Coming back from learn here. There was an example where somebody "accidentally" called a constructor via UFCS. I am kind of surprised that it worked. I thought UFCS was for functions only, and that constructors (specifically) were off limits.

Am I mistaken? Is UFCS explicitly allowed for constructors?
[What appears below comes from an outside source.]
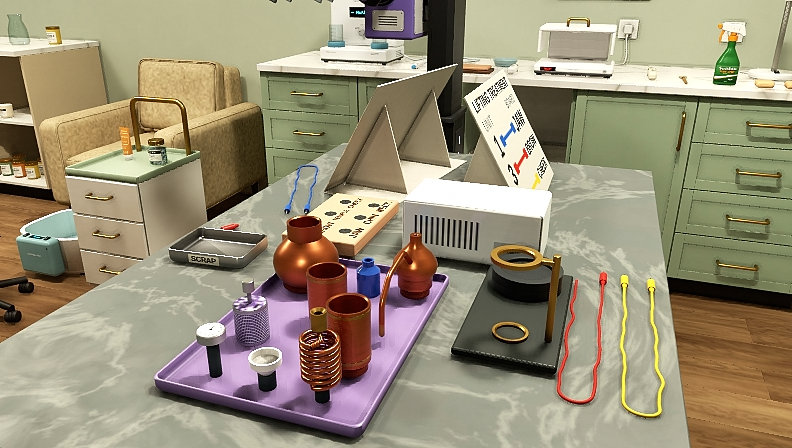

Or did we kind of forget to take it into account?

One of the "big" problems with allowing UFCS and constructors is that a "." which meant "scope" can now mean "function call". If I remember correctly, that is the reason why qualified calls (eg 'a'.std.uni.toLower()) aren't allowed in UFCS (Am I correct?), but with constructors, you get the same problem:

Allow me to demonstrate:

--------
import std.stdio;

struct Bar
{
    struct S
    {
        int i;
    }
    enum j = 1;
}

struct S
{
    int[10] i;
}

void main()
{
    writeln(Bar.S());   (1)
    writeln(Bar.j.S()); (2)
}
--------

(1) is a standard scope call: instantiate a Bar.S. This prints "S(0)". (2) is actually: "get the value j from Bar, and then UFCS construct an S using that J". This prints: "S([1, 1, 1, 1, 1, 1, 1, 1, 1, 1])"

Furthermore, I find UFCS construction confusing on the grounds that there is no actual "constructor function" eg: "this(...)" call: This is just aggregate initialization, which looks *very* confusing when written that way.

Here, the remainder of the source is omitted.